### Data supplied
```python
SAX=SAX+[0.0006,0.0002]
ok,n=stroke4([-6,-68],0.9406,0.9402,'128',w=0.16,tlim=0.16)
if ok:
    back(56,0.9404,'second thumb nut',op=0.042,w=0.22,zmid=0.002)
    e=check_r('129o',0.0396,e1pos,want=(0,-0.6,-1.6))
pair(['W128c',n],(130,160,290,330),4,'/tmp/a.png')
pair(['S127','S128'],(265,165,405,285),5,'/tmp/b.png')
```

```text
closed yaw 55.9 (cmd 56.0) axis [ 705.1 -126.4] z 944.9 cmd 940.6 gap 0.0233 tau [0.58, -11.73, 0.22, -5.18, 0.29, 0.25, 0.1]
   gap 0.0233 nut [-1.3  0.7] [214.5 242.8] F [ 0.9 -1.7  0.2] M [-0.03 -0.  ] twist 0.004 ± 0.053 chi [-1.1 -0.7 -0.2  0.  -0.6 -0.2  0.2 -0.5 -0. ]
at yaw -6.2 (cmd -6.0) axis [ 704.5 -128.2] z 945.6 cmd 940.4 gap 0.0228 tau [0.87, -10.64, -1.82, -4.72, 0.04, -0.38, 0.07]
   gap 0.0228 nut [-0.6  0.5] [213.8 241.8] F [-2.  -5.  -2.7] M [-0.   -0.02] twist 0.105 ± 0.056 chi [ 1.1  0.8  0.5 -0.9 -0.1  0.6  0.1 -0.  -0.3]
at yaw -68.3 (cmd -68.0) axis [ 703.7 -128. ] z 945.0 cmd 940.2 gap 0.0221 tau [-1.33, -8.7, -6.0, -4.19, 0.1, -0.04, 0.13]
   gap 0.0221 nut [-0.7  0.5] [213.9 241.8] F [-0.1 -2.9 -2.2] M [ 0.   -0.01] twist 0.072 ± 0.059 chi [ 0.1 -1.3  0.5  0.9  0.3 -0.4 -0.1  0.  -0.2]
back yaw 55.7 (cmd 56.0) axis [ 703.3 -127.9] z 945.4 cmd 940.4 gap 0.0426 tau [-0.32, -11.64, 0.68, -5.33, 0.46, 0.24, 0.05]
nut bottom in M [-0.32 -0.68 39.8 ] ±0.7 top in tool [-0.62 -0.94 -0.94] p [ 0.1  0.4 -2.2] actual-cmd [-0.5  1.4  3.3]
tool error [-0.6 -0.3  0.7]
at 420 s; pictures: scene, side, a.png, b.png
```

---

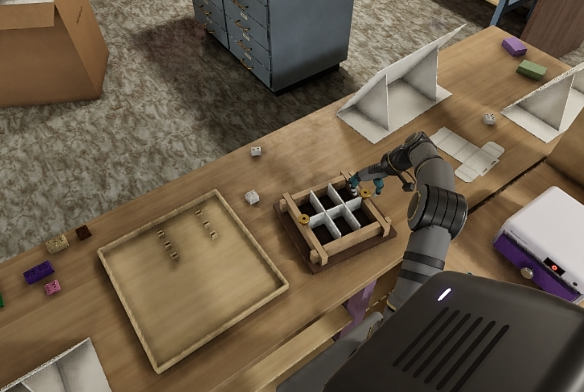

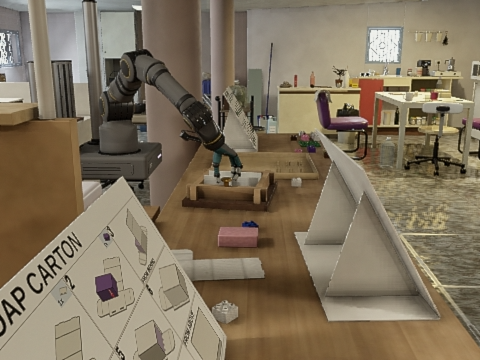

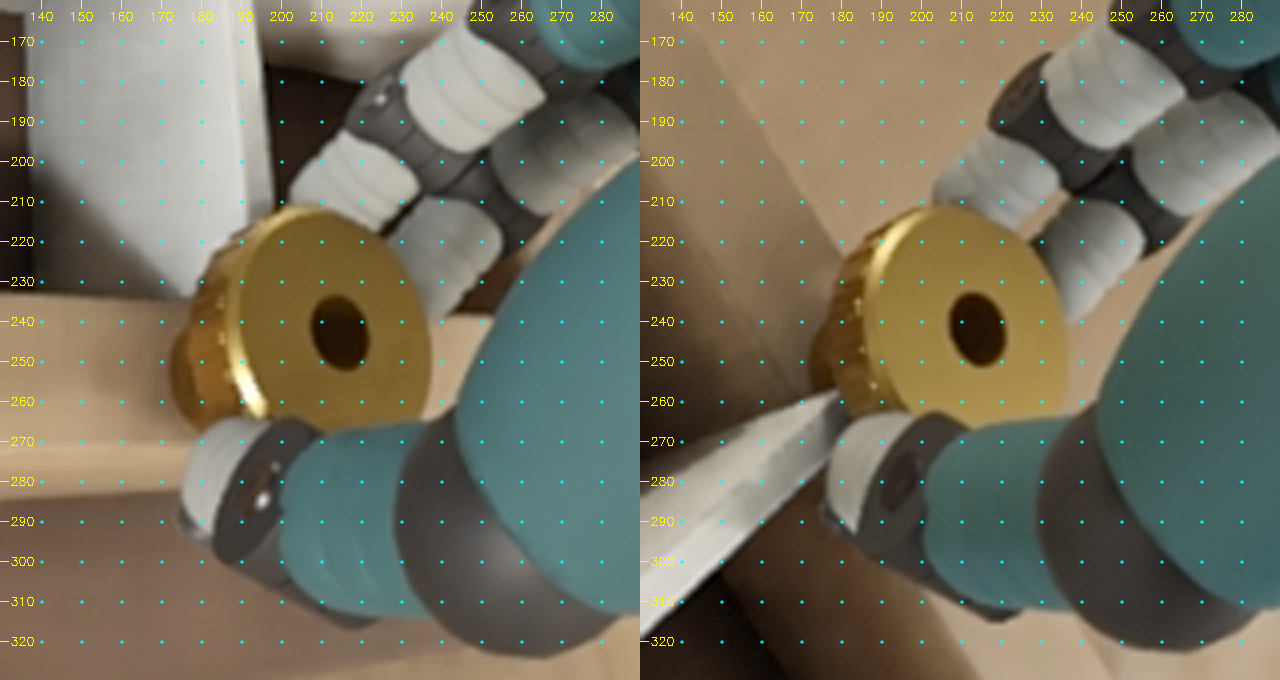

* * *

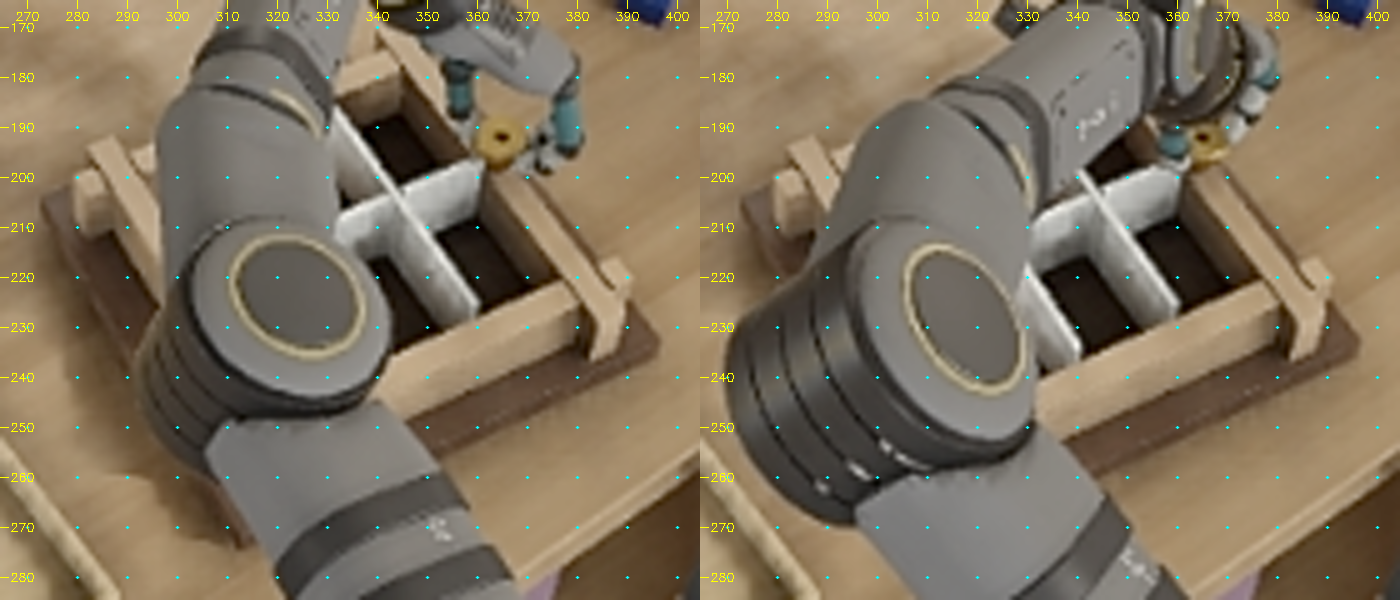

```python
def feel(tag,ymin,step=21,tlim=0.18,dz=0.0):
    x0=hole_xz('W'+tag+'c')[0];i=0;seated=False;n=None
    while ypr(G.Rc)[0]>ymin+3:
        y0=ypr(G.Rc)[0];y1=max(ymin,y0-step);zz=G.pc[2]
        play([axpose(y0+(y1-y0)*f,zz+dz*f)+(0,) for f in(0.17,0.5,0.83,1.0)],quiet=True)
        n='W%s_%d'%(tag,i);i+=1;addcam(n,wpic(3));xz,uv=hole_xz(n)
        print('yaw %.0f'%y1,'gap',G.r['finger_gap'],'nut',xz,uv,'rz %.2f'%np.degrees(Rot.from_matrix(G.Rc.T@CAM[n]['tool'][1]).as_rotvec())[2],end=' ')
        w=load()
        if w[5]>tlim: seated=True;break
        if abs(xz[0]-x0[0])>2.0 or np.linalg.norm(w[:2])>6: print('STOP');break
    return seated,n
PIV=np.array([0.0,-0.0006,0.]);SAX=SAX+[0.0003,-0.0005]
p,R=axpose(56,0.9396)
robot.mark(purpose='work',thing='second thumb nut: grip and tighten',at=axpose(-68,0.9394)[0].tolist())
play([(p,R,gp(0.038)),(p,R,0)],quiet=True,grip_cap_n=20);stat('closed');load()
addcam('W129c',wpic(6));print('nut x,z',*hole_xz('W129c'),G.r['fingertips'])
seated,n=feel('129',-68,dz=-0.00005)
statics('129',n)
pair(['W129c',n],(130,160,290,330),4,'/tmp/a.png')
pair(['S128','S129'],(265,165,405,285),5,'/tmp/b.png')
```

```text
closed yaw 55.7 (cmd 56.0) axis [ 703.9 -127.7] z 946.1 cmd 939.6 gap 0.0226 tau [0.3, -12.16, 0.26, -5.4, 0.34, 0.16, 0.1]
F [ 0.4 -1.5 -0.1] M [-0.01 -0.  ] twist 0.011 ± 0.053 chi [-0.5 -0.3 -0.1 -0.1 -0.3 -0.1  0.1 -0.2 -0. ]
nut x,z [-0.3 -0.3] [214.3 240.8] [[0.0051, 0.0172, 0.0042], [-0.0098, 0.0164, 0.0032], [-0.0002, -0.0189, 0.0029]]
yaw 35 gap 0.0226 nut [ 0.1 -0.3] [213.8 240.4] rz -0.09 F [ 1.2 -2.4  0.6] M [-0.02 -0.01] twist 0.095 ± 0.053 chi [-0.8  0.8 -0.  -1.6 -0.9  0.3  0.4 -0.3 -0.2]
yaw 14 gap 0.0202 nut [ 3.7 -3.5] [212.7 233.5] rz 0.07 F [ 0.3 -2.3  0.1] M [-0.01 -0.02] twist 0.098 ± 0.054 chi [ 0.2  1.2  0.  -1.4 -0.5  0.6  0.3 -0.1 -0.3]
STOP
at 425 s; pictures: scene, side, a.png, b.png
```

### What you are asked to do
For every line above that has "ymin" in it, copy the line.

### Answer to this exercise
def feel(tag,ymin,step=21,tlim=0.18,dz=0.0):
    while ypr(G.Rc)[0]>ymin+3:
        y0=ypr(G.Rc)[0];y1=max(ymin,y0-step);zz=G.pc[2]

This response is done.